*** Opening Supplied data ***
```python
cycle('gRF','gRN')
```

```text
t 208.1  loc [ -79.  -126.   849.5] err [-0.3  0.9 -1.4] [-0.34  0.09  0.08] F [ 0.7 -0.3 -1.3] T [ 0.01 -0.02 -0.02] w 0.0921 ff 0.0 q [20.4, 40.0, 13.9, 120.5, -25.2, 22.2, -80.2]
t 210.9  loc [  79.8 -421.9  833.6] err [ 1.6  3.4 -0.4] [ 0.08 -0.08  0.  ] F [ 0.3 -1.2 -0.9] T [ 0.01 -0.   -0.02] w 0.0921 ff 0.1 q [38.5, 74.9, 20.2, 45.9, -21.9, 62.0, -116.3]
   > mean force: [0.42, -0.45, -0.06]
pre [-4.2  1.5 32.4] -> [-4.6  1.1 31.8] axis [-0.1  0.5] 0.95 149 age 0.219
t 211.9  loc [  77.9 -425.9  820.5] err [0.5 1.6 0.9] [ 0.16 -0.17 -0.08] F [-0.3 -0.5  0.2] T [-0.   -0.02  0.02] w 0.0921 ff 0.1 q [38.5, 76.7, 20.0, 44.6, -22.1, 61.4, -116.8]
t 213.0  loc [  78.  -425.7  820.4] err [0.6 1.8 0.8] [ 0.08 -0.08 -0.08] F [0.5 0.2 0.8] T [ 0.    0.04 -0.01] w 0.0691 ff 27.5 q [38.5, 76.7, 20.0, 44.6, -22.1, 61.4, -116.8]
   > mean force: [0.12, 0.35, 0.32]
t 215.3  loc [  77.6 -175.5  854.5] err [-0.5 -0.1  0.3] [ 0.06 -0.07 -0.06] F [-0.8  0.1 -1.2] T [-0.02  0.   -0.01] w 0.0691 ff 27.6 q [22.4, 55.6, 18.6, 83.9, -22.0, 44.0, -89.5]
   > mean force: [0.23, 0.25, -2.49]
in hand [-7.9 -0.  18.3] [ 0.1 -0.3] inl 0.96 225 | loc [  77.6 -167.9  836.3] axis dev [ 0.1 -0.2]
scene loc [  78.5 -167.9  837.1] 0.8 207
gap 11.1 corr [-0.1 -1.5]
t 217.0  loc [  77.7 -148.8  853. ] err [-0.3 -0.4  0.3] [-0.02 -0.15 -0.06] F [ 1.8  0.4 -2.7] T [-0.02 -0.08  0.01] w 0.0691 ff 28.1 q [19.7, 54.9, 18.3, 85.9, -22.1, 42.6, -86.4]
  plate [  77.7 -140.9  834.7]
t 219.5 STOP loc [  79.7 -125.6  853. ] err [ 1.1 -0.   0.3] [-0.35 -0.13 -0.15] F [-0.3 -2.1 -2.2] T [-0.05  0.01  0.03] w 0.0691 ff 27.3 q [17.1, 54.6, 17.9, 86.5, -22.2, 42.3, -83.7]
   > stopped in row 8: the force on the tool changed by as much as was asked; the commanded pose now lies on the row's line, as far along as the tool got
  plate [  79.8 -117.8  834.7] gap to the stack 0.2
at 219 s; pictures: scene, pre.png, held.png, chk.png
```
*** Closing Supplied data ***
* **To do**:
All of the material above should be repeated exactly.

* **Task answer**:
```python
cycle('gRF','gRN')
```

```text
t 208.1  loc [ -79.  -126.   849.5] err [-0.3  0.9 -1.4] [-0.34  0.09  0.08] F [ 0.7 -0.3 -1.3] T [ 0.01 -0.02 -0.02] w 0.0921 ff 0.0 q [20.4, 40.0, 13.9, 120.5, -25.2, 22.2, -80.2]
t 210.9  loc [  79.8 -421.9  833.6] err [ 1.6  3.4 -0.4] [ 0.08 -0.08  0.  ] F [ 0.3 -1.2 -0.9] T [ 0.01 -0.   -0.02] w 0.0921 ff 0.1 q [38.5, 74.9, 20.2, 45.9, -21.9, 62.0, -116.3]
   > mean force: [0.42, -0.45, -0.06]
pre [-4.2  1.5 32.4] -> [-4.6  1.1 31.8] axis [-0.1  0.5] 0.95 149 age 0.219
t 211.9  loc [  77.9 -425.9  820.5] err [0.5 1.6 0.9] [ 0.16 -0.17 -0.08] F [-0.3 -0.5  0.2] T [-0.   -0.02  0.02] w 0.0921 ff 0.1 q [38.5, 76.7, 20.0, 44.6, -22.1, 61.4, -116.8]
t 213.0  loc [  78.  -425.7  820.4] err [0.6 1.8 0.8] [ 0.08 -0.08 -0.08] F [0.5 0.2 0.8] T [ 0.    0.04 -0.01] w 0.0691 ff 27.5 q [38.5, 76.7, 20.0, 44.6, -22.1, 61.4, -116.8]
   > mean force: [0.12, 0.35, 0.32]
t 215.3  loc [  77.6 -175.5  854.5] err [-0.5 -0.1  0.3] [ 0.06 -0.07 -0.06] F [-0.8  0.1 -1.2] T [-0.02  0.   -0.01] w 0.0691 ff 27.6 q [22.4, 55.6, 18.6, 83.9, -22.0, 44.0, -89.5]
   > mean force: [0.23, 0.25, -2.49]
in hand [-7.9 -0.  18.3] [ 0.1 -0.3] inl 0.96 225 | loc [  77.6 -167.9  836.3] axis dev [ 0.1 -0.2]
scene loc [  78.5 -167.9  837.1] 0.8 207
gap 11.1 corr [-0.1 -1.5]
t 217.0  loc [  77.7 -148.8  853. ] err [-0.3 -0.4  0.3] [-0.02 -0.15 -0.06] F [ 1.8  0.4 -2.7] T [-0.02 -0.08  0.01] w 0.0691 ff 28.1 q [19.7, 54.9, 18.3, 85.9, -22.1, 42.6, -86.4]
  plate [  77.7 -140.9  834.7]
t 219.5 STOP loc [  79.7 -125.6  853. ] err [ 1.1 -0.   0.3] [-0.35 -0.13 -0.15] F [-0.3 -2.1 -2.2] T [-0.05  0.01  0.03] w 0.0691 ff 27.3 q [17.1, 54.6, 17.9, 86.5, -22.2, 42.3, -83.7]
   > stopped in row 8: the force on the tool changed by as much as was asked; the commanded pose now lies on the row's line, as far along as the tool got
  plate [  79.8 -117.8  834.7] gap to the stack 0.2
at 219 s; pictures: scene, pre.png, held.png, chk.png
```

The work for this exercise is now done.